Hari itu suaminya pulang dengan wajah lain. Di tangannya melekat bungkusan tebal lagi berat.
“ E………e………..e………., Mak………, bapak pulang ! Bapak pulang……..,Mak..! Bapak bawa bungkusan besar, Mak !” Si anak lari menyongsong ayahnya. Gembira benar hatinya. Ia melompat ke sana-sini persis kayak orang kesetanan.
Istrinya yang telah menanti lama bergegas tak ingin ketinggalan.
“ Untukku, Pak ?”katanya dengan hati berbunga-bunga.
Bapak hanya manggut. Kotak langsung dibuka.

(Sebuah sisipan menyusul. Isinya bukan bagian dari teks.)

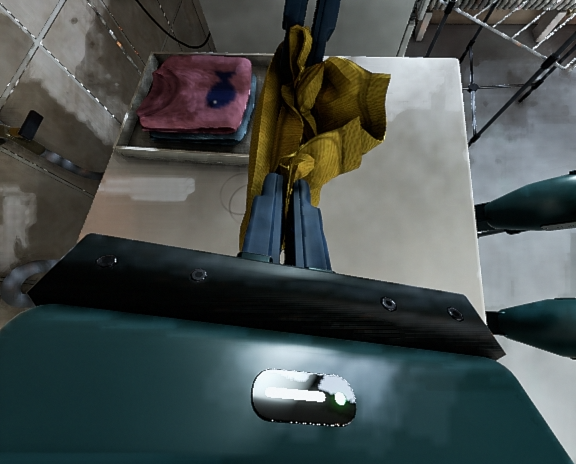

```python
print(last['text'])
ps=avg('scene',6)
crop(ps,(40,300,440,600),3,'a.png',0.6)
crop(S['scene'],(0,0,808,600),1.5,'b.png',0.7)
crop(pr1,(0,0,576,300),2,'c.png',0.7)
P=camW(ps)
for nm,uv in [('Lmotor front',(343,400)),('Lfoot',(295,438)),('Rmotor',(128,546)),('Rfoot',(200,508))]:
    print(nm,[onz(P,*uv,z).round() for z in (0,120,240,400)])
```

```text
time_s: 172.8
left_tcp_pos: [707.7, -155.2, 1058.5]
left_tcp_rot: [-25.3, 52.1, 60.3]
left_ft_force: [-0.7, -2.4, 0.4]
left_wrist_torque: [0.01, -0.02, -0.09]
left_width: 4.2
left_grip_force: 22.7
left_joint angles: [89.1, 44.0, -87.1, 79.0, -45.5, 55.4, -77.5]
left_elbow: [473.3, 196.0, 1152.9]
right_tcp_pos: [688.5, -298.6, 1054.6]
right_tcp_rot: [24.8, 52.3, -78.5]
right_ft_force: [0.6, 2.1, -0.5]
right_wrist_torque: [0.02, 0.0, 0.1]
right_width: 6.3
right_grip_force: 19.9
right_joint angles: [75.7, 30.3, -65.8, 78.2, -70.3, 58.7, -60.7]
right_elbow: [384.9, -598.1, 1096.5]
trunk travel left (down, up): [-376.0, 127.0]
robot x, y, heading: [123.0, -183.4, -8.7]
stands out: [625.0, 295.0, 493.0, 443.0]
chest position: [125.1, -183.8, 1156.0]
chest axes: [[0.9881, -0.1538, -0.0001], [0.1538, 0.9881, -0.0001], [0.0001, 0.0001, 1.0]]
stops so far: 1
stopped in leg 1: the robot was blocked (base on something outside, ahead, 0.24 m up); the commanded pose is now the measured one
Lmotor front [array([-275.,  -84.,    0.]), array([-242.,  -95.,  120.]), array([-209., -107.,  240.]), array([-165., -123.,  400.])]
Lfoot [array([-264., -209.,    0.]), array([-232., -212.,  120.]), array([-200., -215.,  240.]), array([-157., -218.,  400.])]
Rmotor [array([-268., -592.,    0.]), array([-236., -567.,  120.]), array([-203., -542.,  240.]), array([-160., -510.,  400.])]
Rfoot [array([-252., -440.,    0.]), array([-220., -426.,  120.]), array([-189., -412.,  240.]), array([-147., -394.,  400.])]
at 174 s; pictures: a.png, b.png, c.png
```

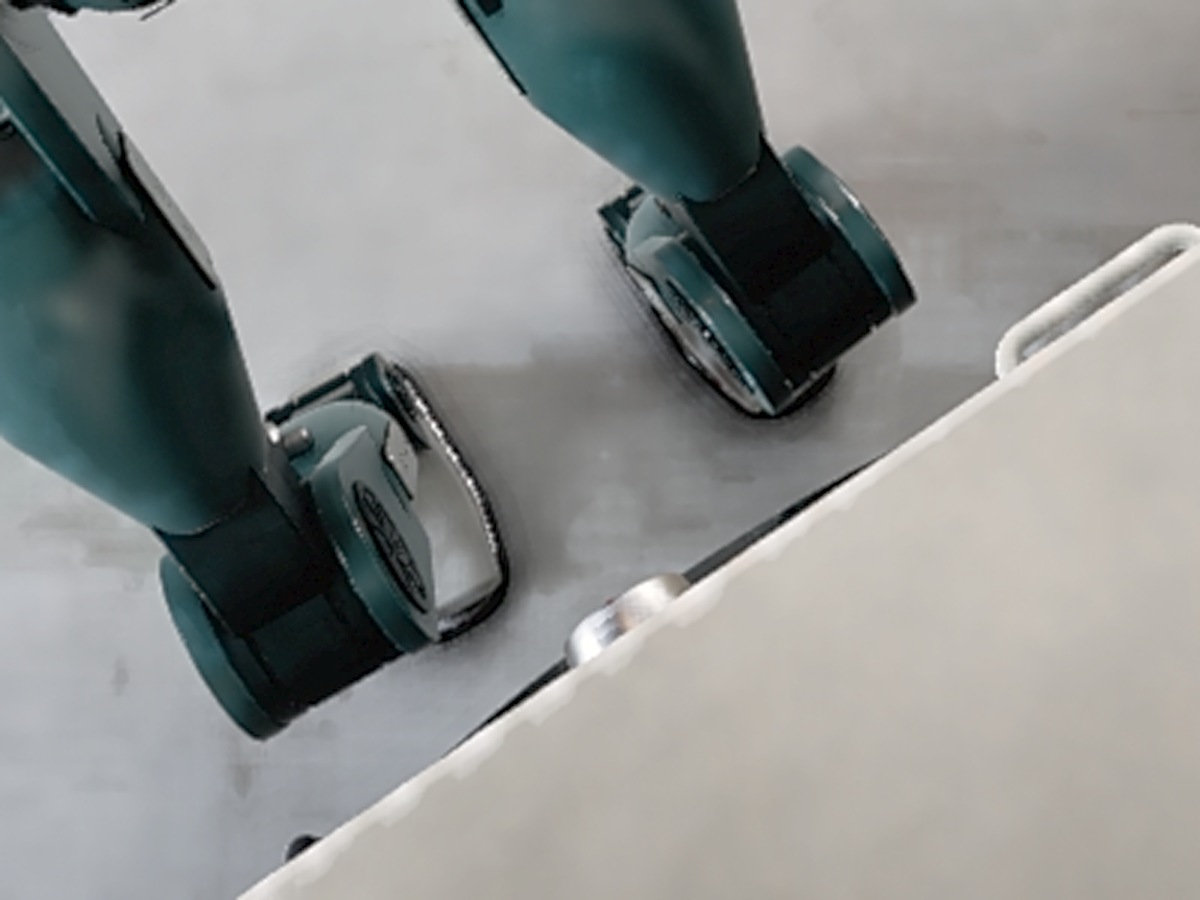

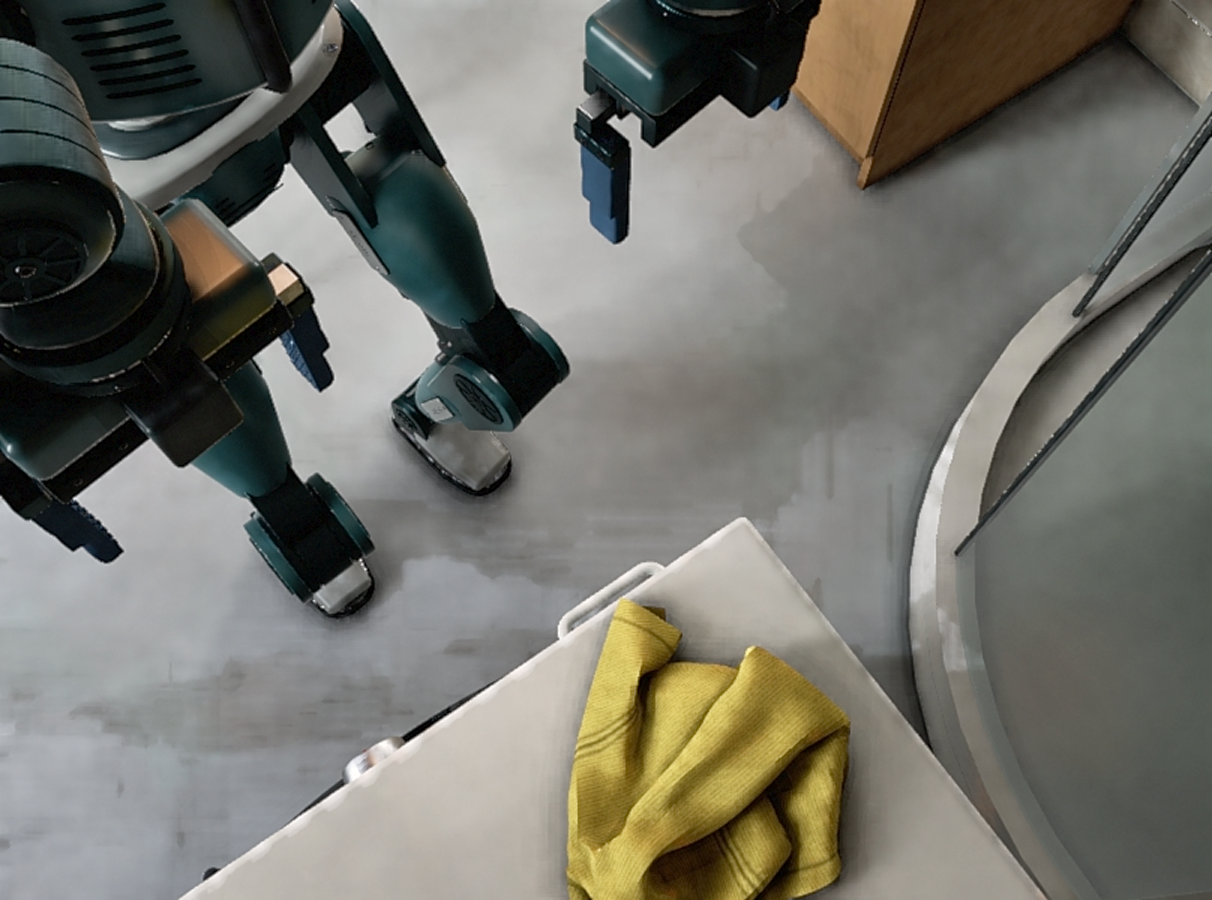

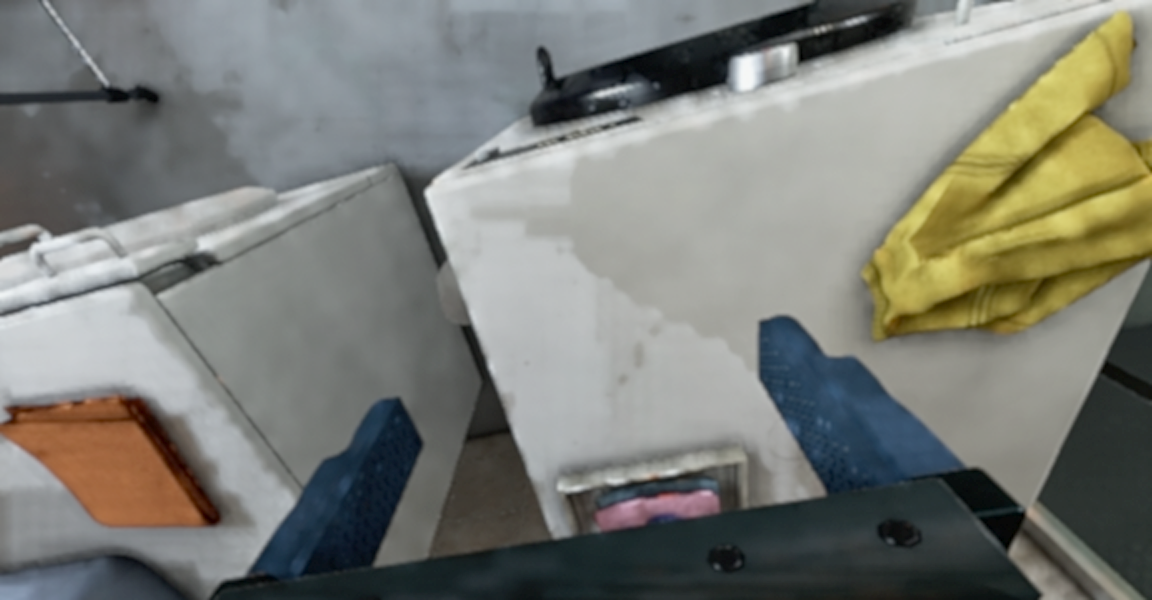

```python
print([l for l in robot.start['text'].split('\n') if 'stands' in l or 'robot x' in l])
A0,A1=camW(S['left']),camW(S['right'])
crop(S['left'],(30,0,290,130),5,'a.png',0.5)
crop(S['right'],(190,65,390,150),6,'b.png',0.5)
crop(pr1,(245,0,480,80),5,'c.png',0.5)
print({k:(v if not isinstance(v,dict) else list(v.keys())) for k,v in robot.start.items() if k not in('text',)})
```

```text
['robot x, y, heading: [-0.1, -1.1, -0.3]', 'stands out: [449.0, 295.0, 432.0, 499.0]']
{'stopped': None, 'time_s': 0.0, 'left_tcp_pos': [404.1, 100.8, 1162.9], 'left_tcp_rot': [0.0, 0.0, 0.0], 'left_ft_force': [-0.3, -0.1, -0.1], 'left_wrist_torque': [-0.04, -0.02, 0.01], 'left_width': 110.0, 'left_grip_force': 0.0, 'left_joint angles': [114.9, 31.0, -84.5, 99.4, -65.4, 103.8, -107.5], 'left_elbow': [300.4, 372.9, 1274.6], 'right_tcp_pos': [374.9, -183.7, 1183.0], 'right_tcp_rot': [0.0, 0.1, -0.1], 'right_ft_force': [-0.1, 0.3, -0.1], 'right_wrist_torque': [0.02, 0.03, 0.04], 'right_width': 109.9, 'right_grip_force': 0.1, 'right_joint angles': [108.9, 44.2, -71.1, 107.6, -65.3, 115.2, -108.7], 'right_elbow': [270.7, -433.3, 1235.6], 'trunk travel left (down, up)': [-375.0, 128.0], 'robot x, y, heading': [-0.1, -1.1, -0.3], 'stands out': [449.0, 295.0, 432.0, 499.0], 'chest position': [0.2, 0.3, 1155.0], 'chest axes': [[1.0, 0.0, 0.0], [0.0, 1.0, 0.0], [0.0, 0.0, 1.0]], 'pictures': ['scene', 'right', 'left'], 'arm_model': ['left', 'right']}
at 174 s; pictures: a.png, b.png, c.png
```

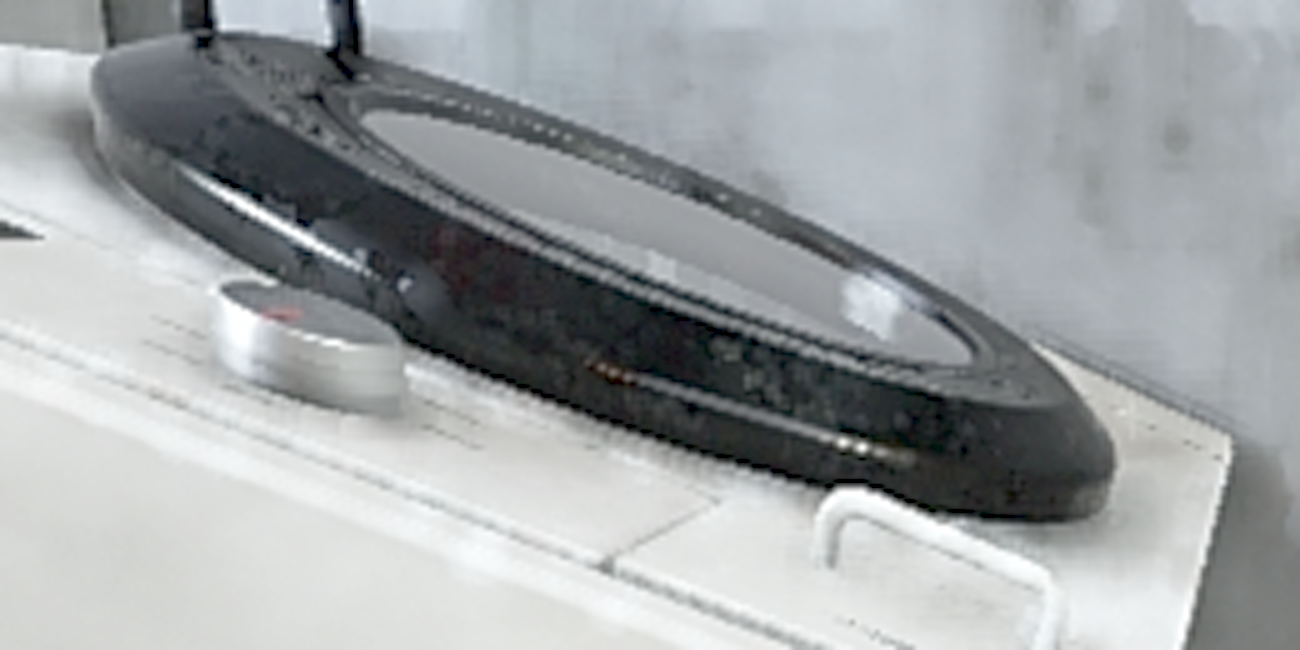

Si anak sudah nggak sabar, ia ingin cepat-cepat melihatnya, tetapi lapisan bungkusnya banyak sekali Selapis, selapis, dan terus begitu samapai kotaknya tinggal kecil persis kayak kotak rokok.
“ Apa isinya ya ? Ha……, sebuah rantai besi kecil dan secarik kertas berisi surat penyegelan tanah !” kata anaknya heran.
“ Untuk siapa, Pak ?” tanya si ibu pula.
“ Ya……, untuk kamu !”
“ Ooooooo……mati aku !” Senyumnya lenyap berganti rentenir bersorak.

1. Bermegah-megahan telah melalaikan kamu
2. Sampai kamu masuk ke dalam kubur.
3. Janganlah begitu, kelak kamu akan mengetahui (akibat perbuatanmu itu),
4. Dan janganlah begitu, kelak kamu akan mengetahui.
5. Janganlah begitu, jika kamu mengetahui dengan pengetahuan yang yakin,
6. Niscaya kamu benar-benar akan melihat neraka Jahiim,
7. Dan sesungguhnya kamu benar-benar akan melihatnya dengan ‘ainul yaqin
8. Kemudian kamu pasti akan ditanyai pada hari itu tentang kenikmatan (yang kamu megah-megahkan di dunia itu).